NEW YORK (CBSNewYork) – The Jay-Z song “Run This Town” featuring Rihanna had been selected to open “Thursday Night Football” on CBS, but plans have changed in the wake of the Ray Rice scandal.

CBS Sports reported that officials decided instead to begin the pregame show with a report from CBS This Morning’s Norah O’Donnell, who interviewed NFL commissioner Roger Goodell on Tuesday.

CBS Sports NFL Pregame Show host James Brown also interviewed Baltimore Ravens owner Steve Bisciotti about the Ray Rice scandal.

Additionally, dropped Don Cheadle’s narration over “Run This Town” was also dropped.

“It’s important to realize we are not overreacting to this story but it is as big a story as has faced the NFL,” CBS Sports Chairman Sean McManus told Michael Deitsch of Sports Illustrated on Thursday afternoon. “We thought journalistically and from a tone standpoint, we needed to have the appropriate tone and coverage. A lot of the production elements we wanted in the show are being eliminated because of time or tone.”

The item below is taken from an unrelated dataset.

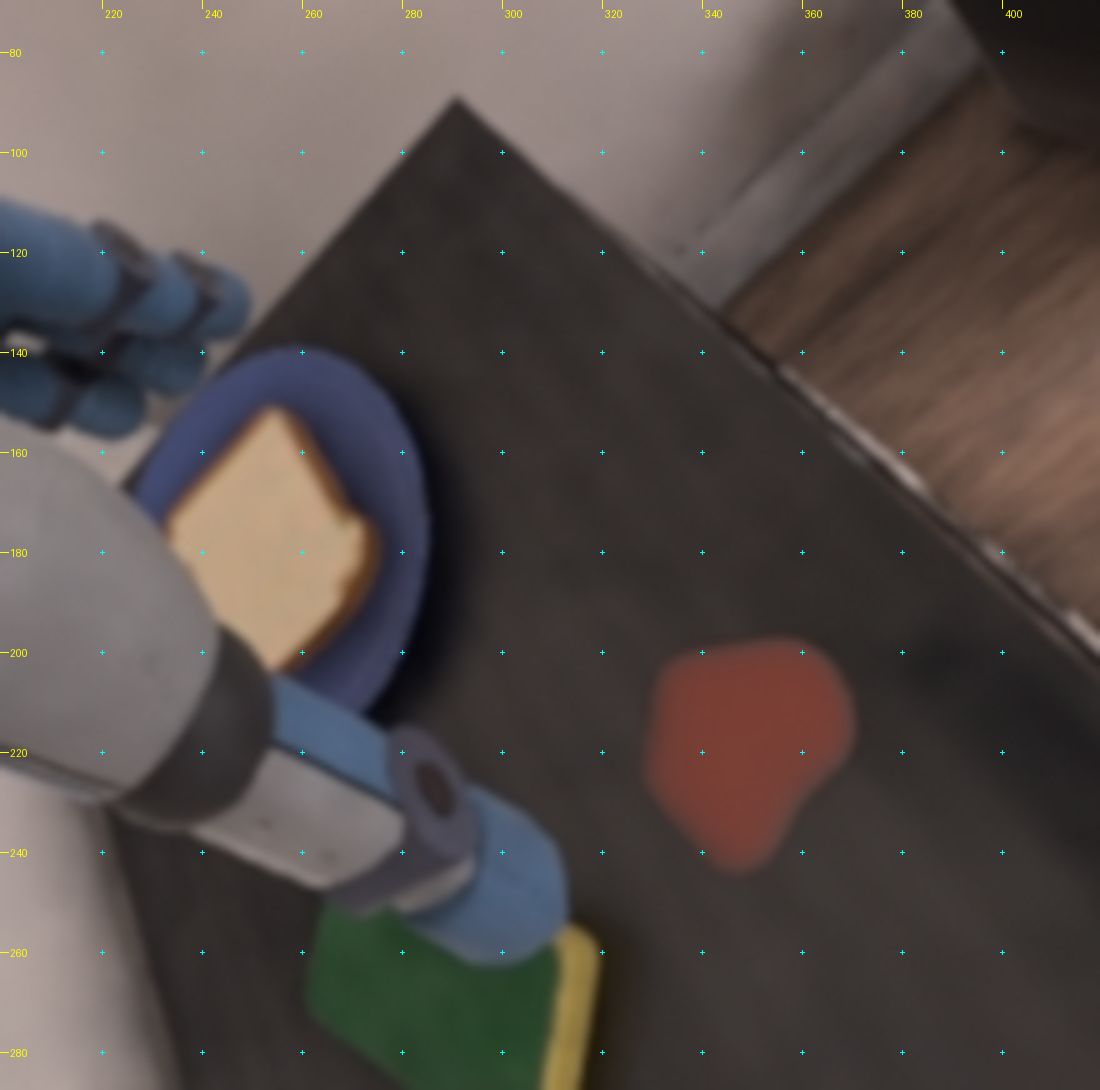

Meanwhile, Thursday Night Football was kicking off for the first time ever on CBS 2 on Thursday, Sept, 11. Alex Denis went behind-the-scenes with the CBS Sports television team responsible for bringing the game to your living room.

(Credit: CBS 2)

(Credit: CBS 2)

As Denis reported, there’s no room for error as the best in the business gather for the big game on CBS.

“There’s going to be the manpower, the technology, the equipment that’s tantamount to what we do when we put on a production the size of a Super Bowl,” Jim Nantz said.

The remote trailer, parked outside the stadium, brings all the action on game day. Inside the trailer, TV screens cover the walls, with hundreds of buttons controlling live pictures, music, video and effects.

Come game day, the crew runs through every planned second of the broadcast before it ever makes air.

Director Mike Arnold holds a meeting with the camera operators responsible for capturing the plays you see at home.

“The producer, Lance Barrow, is like the head coach and he formulates the game plan and I’m like the quarterback and I try to execute the game plan,” Arnold said.

But the preparation doesn’t stop there. The commentators have their own pregame rituals.

“I like to get to the stadium super early, about five hours before kickoff,” Nantz said.

“It’s really up to me to do the preparation. To watch games, figure out what teams are going to do,” Phil Simms said.

“Trying to get all the information from both teams, talking to the PR staff, watching and at the same time listening,” reported Tracy Wolfson said.

When the rehearsal ticks down to the final seconds, the crew resets.